Self-funding has gained immense popularity recently among all employers as a way to control healthcare costs.  Smaller employers who don’t want to comply with certain aspects of PPACA are also turning to self-funding as a means to gain control of their health plan and the related costs.  The ACA permits self-funded plans to be exempt from various provisions such as the premium tax, pooling requirements, medical loss ratios, and certain plan provisions and requirements.  I recently read an article which claimed that 64% of businesses are now self-funded.
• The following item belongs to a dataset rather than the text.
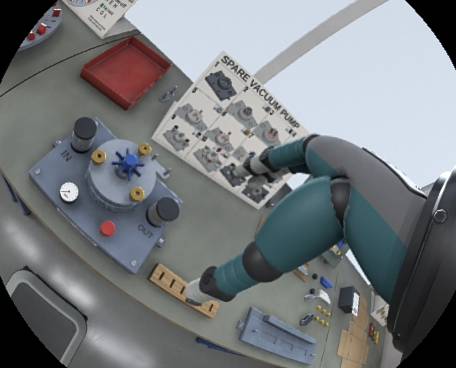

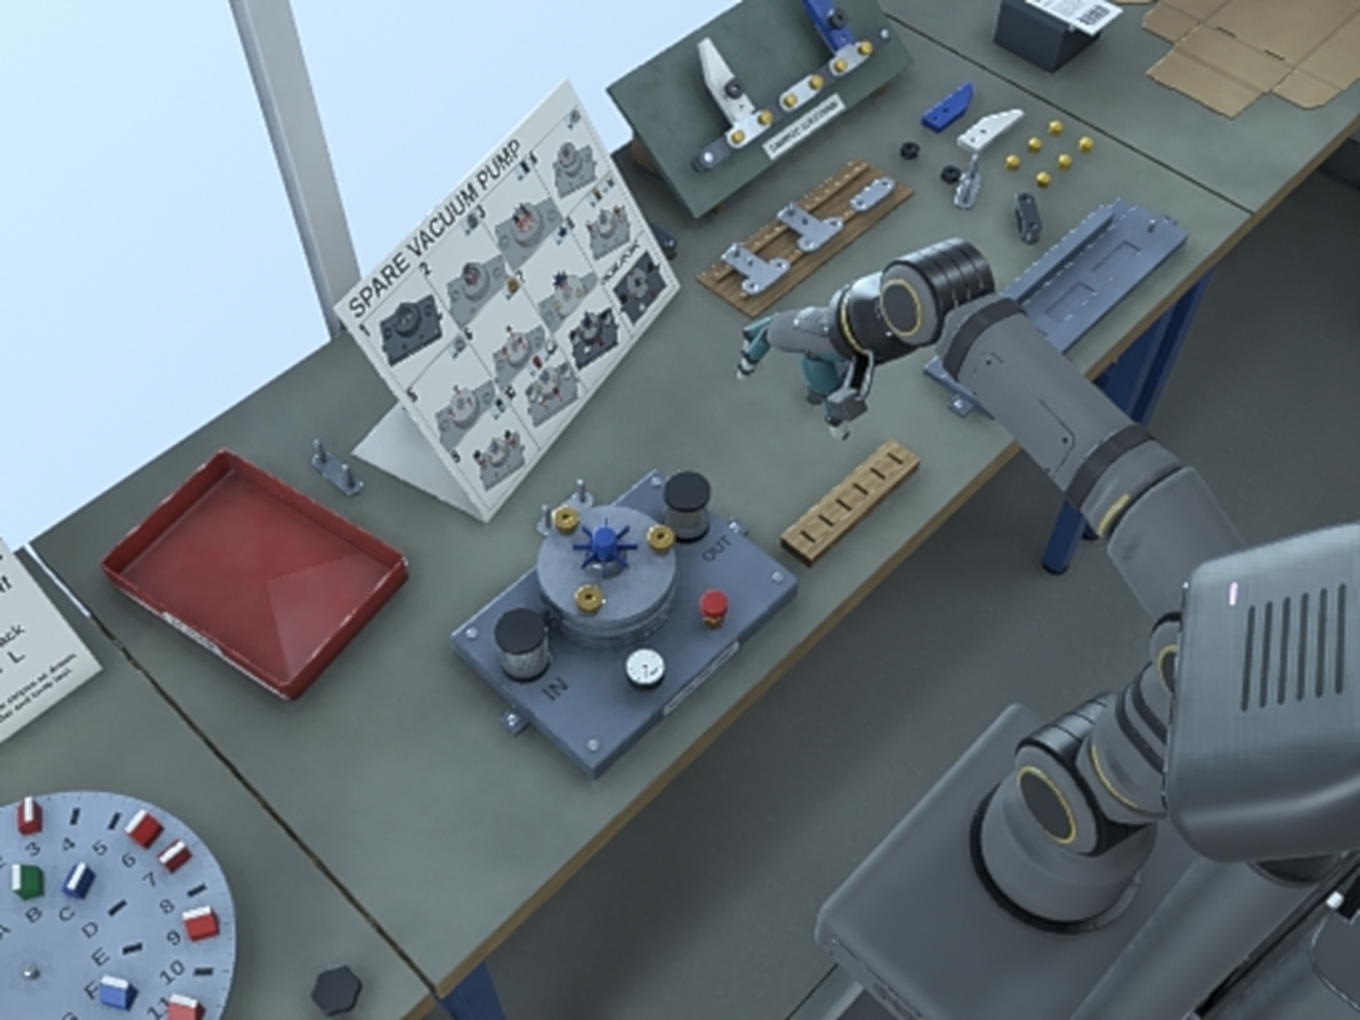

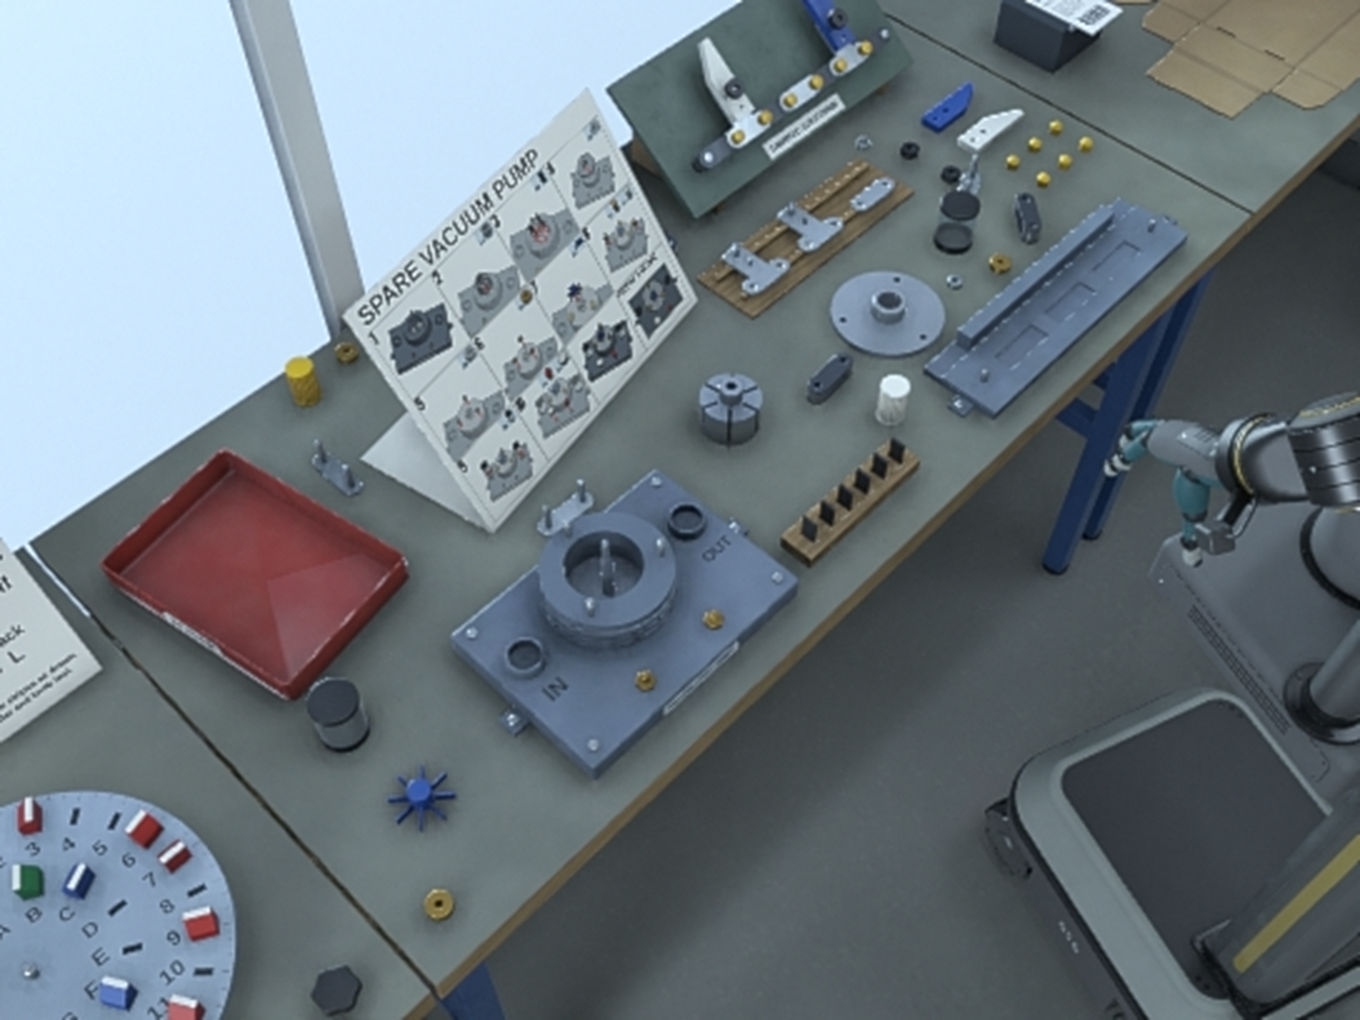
There basically 2 types of self-funded opportunities:  what we in the business refer to as “bundled” and “un-bundled” plans.  Both can be effective, have their advantages and disadvantages, and can be attractive to businesses for a variety of reasons.

A bundled plan is typically an insurance company’s version of self-funding, whereas an un-bundled plan utilizes various free standing components used together for the entire assemblage and operation of the self-funded plan.

Bundled plans give the appearance and impression of an insurance company – first and foremost it’s the name recognition – but all components of the plan are proprietary and all fall under the umbrella and control of the insurance company.  These may include: administration, stop loss insurance, PPO network, Pharmacy Benefit Management, plan design templates, wellness programs, reporting and data analytics, Utilization Review/Utilization Management, risk management, etc. – all bundled plans put control and ownership directly under the insurance company’s control.  Examples would include self-funded programs by CIGNA, Anthem, Blue Cross, United Health Care, Aetna, etc.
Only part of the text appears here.